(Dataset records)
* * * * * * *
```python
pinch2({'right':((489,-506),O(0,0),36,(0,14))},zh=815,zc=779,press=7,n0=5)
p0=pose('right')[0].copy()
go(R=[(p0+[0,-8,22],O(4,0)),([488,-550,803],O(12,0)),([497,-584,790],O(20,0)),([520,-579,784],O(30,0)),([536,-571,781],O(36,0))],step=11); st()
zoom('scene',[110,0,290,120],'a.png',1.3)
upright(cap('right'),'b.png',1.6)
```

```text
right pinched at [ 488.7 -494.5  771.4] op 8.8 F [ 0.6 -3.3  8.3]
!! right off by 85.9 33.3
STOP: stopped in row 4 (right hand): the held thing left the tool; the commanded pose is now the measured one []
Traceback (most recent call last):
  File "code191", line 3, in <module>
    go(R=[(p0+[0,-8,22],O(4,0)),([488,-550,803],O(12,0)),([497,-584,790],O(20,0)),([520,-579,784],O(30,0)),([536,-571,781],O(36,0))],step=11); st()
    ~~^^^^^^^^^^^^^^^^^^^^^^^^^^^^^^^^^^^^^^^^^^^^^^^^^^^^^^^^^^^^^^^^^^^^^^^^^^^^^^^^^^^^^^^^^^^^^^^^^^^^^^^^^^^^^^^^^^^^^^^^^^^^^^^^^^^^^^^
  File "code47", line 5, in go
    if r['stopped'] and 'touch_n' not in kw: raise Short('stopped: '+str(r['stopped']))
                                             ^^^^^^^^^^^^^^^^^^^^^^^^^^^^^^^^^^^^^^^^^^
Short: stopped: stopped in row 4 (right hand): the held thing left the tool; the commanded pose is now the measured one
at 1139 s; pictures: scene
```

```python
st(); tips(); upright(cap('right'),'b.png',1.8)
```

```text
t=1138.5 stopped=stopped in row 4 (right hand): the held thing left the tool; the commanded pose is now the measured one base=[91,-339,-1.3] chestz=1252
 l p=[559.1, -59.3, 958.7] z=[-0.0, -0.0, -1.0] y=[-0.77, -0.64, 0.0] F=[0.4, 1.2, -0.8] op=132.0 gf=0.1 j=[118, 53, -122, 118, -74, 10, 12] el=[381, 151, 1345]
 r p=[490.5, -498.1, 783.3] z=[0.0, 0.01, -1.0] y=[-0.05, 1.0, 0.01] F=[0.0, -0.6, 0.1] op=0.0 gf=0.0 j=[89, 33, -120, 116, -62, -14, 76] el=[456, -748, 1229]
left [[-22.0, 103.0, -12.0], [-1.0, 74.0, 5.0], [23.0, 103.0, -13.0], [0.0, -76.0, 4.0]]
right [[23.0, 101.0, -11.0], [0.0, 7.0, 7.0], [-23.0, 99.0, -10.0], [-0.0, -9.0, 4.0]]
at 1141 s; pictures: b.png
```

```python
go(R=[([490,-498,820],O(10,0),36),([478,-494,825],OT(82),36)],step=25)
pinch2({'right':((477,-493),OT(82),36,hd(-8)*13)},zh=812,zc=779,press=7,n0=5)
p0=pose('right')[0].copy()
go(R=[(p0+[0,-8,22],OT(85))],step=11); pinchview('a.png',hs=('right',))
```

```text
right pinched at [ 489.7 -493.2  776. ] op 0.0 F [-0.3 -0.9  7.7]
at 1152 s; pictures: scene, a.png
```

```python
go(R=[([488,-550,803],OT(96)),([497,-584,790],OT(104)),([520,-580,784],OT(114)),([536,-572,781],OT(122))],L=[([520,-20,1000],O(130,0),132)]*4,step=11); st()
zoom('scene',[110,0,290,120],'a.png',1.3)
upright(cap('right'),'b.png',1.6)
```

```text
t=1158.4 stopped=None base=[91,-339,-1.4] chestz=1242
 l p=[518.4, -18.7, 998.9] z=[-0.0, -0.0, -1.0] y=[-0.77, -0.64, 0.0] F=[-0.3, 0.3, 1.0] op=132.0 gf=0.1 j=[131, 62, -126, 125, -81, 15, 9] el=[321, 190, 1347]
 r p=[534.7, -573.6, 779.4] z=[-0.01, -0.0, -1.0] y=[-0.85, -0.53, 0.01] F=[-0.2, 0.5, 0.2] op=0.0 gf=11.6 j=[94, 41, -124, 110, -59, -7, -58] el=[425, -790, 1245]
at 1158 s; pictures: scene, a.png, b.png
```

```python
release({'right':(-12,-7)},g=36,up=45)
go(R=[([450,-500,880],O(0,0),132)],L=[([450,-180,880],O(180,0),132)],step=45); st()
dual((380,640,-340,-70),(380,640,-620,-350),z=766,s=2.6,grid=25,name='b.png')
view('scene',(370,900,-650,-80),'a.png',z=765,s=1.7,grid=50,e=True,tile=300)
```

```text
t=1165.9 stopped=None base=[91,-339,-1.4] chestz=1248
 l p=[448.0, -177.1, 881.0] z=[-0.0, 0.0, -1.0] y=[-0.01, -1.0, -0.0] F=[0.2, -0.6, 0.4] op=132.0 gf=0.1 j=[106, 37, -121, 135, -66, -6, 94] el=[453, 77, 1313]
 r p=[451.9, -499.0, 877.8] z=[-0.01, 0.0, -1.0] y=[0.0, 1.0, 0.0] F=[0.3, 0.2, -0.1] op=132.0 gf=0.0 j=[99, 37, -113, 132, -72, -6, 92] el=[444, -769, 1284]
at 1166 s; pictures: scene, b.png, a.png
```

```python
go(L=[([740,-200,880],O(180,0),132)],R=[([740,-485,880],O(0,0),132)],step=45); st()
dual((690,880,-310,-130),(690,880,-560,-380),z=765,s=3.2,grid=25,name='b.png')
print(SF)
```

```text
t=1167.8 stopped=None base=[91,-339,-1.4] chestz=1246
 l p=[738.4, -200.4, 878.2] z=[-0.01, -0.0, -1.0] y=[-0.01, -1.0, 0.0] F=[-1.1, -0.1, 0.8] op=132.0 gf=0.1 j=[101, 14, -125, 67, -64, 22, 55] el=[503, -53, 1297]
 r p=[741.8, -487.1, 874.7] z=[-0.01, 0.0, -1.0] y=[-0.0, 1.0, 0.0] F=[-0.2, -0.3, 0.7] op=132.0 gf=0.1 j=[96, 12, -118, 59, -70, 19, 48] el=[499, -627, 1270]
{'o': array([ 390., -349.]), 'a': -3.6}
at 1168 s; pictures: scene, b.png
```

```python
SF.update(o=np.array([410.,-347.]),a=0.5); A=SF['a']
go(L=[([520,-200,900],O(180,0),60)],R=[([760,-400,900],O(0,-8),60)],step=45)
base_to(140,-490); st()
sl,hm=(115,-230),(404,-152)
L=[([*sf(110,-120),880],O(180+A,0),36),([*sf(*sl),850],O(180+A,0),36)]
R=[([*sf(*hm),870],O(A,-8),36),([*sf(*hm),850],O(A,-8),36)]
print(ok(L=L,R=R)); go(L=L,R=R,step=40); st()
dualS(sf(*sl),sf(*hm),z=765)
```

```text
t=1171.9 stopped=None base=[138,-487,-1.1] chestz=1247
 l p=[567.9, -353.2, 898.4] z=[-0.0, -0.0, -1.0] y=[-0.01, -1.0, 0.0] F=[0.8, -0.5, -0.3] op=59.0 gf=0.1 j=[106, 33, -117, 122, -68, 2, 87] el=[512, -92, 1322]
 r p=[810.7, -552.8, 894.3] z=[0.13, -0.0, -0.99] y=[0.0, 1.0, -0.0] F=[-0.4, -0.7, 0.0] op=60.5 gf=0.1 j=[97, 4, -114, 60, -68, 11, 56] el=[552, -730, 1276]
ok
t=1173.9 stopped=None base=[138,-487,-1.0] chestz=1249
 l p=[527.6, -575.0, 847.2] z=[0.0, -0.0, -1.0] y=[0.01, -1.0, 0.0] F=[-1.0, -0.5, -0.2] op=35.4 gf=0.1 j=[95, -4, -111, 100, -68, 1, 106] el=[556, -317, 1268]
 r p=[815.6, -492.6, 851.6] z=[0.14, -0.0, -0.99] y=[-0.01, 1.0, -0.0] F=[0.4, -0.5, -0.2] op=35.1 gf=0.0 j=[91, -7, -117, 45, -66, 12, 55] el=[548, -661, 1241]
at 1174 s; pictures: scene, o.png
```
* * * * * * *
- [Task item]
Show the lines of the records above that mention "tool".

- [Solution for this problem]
STOP: stopped in row 4 (right hand): the held thing left the tool; the commanded pose is now the measured one []
Short: stopped: stopped in row 4 (right hand): the held thing left the tool; the commanded pose is now the measured one
t=1138.5 stopped=stopped in row 4 (right hand): the held thing left the tool; the commanded pose is now the measured one base=[91,-339,-1.3] chestz=1252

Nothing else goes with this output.